2018年7月12日

血管透過性制御に関わるタンパク質を明らかに

岡田准教授は、血管だけに存在するタンパク質「Robo4」に注目して研究している。Roboは細胞内にシグナルを伝達する受容体で、4種類ある。「Robo1からRobo3までは脳内の神経細胞で機能しています。ところがRobo4は神経細胞でなく血管だけに存在していることが明らかになり、Robo4は血管で一体何をしているのだろう?と不思議に思う気持ちから、研究を始めました」
岡田准教授は、Robo4を持たないマウスが炎症に弱いことを明らかにした。「Robo4を持たないマウスに細菌成分を投与すると、通常のマウスより高い確率で死にました。Robo4を持たないマウスは、炎症の際に血管の透過性が上がり過ぎ、肺など複数の臓器で血管から血液が漏れてしまうことが原因でした」。このことから、Robo4は炎症時の血管透過性を抑える働きをすることが判明。「血管の透過性が亢進しすぎて起こる炎症性疾患を、Robo4が抑える作用を持つという、とても興味深い結果でした」

新しい仕組みで作用する炎症治療薬の提案

けがなどで病原体が体内に入ると、血管の内側をおおう血管内皮細胞に病原体が触れる。すると血管内皮細胞は免疫細胞とともに、炎症性サイトカインを放出する。このサイトカインは通常、血管透過性を高め病原体の効率的な除去を助けるが、敗血症など重症感染症では、延々と続く炎症のためサイトカイン濃度がどんどん高まってしまう「サイトカインストーム」という状態になる。

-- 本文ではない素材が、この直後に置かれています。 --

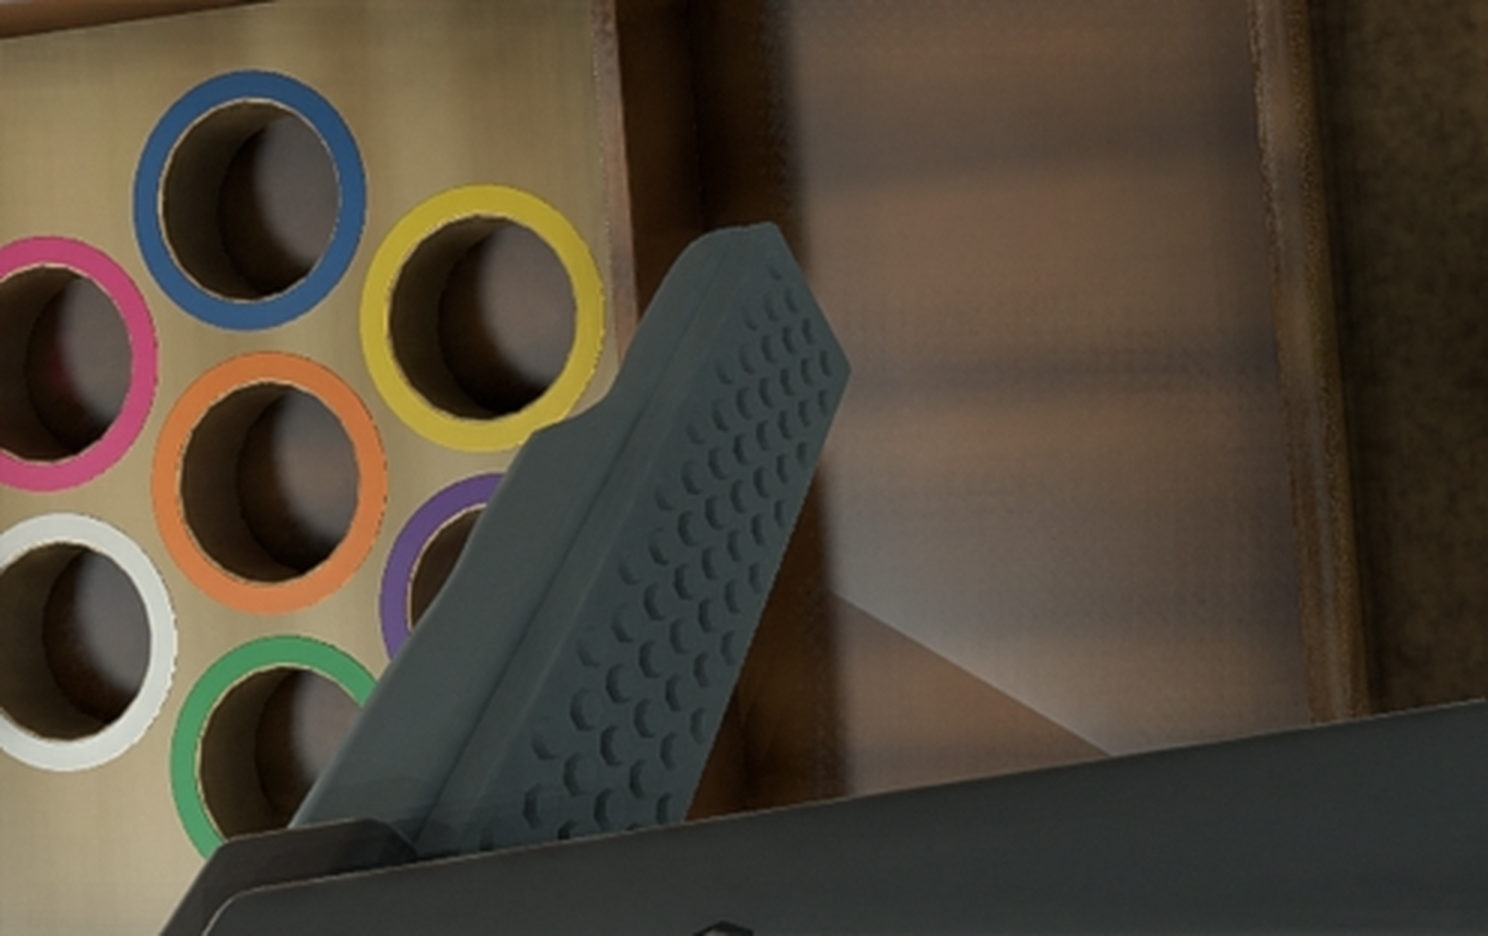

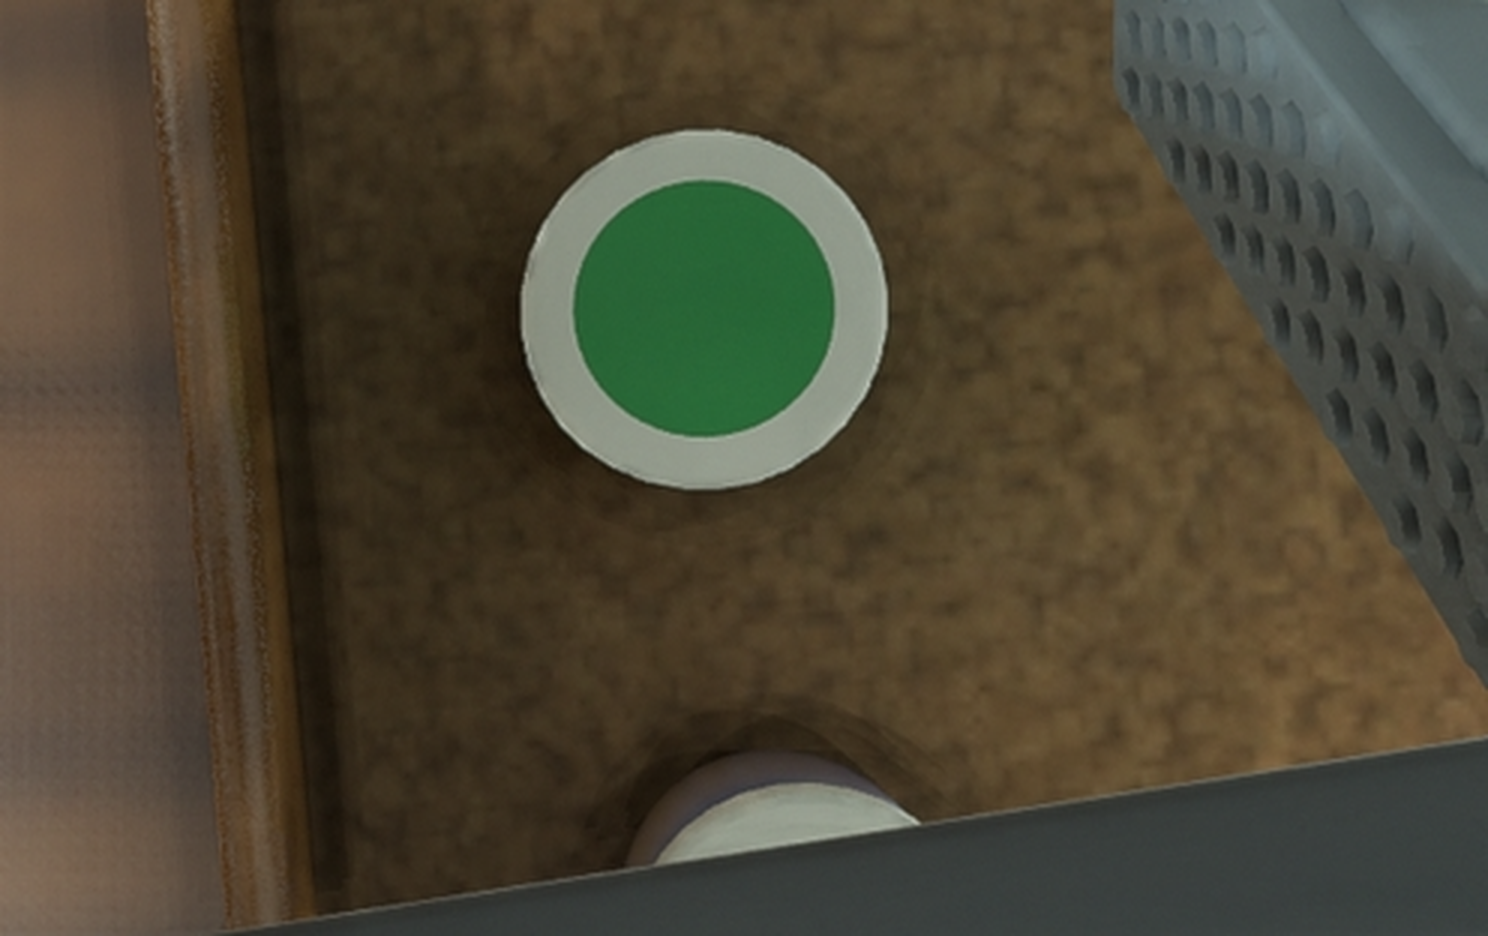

「サイトカインストームは全身の血管の透過性を上げすぎてしまい、臓器不全などを招いて患者を死亡させてしまいます」。これまで、重症感染症の治療にはサイトカインストームを抑制する目的で、抗生物質やステロイドが用いられてきた。これらの薬は有用なものの、血管透過性を直接抑制することができない。そこで、岡田准教授たちは、血管透過性を抑制する新しい仕組みで作用する炎症治療薬として、血管のRobo4量を増やす薬を開発中だ。

Robo4に着目した創薬の実現へ

「Robo4はなぜ血管透過性を抑えるのか?」についてのメカニズム研究も進んでいる。最近の研究では、Robo4が敗血症以外の広い炎症疾患の治療標的となることも明らかにしている。「Robo4の機能の全容を解明し、安全性についての情報も得つつ、『阪大発の創薬』を実現させていきたいです」

脳の血管透過性コントロールにも挑戦

他にも、脳疾患を効率よく治療する技術についての共同研究が進行中だ。「脳の血管は透過性がとても低い。血液脳関門という、血管内の異物を脳に入れない仕組みがあるのです。脳を守る大事な仕組みですが、血液中の薬が脳に届かず、脳疾患を効率よく治療できないことが問題になっています。我々は、脳の血管透過性を一時的に高め、効率よく脳に薬を届ける技術の開発も進めています。」

●岡田欣晃(おかだ よしあき)
2003年大阪大学薬学研究科修了、薬学博士。同年ハーバード大学医学部研究員、06年大阪大学薬学研究科助手、07年同研究科助教を経て、12年より現職。